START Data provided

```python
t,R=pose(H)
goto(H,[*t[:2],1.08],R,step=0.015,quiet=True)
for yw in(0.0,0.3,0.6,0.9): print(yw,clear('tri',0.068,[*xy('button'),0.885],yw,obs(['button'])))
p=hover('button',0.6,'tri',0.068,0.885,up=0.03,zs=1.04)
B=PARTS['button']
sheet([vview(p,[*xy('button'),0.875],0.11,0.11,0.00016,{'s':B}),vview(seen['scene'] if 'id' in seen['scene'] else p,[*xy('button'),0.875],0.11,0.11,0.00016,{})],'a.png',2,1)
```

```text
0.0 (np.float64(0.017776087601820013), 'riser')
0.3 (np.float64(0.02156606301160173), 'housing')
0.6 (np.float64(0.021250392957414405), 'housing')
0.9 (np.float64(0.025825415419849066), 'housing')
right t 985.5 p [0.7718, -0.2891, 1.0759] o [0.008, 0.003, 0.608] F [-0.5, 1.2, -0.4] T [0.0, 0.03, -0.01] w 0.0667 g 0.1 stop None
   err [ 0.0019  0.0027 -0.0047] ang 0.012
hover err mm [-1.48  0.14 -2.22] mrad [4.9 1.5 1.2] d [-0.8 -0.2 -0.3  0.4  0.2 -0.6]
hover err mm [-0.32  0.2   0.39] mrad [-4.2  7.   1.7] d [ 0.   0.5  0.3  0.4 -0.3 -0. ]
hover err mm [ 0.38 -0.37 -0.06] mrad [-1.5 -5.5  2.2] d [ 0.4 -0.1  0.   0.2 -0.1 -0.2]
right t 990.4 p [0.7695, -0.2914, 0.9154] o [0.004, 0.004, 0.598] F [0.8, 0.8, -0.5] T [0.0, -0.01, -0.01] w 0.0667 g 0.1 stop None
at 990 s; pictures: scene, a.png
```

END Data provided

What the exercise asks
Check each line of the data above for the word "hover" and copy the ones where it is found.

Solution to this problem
p=hover('button',0.6,'tri',0.068,0.885,up=0.03,zs=1.04)
hover err mm [-1.48  0.14 -2.22] mrad [4.9 1.5 1.2] d [-0.8 -0.2 -0.3  0.4  0.2 -0.6]
hover err mm [-0.32  0.2   0.39] mrad [-4.2  7.   1.7] d [ 0.   0.5  0.3  0.4 -0.3 -0. ]
hover err mm [ 0.38 -0.37 -0.06] mrad [-1.5 -5.5  2.2] d [ 0.4 -0.1  0.   0.2 -0.1 -0.2]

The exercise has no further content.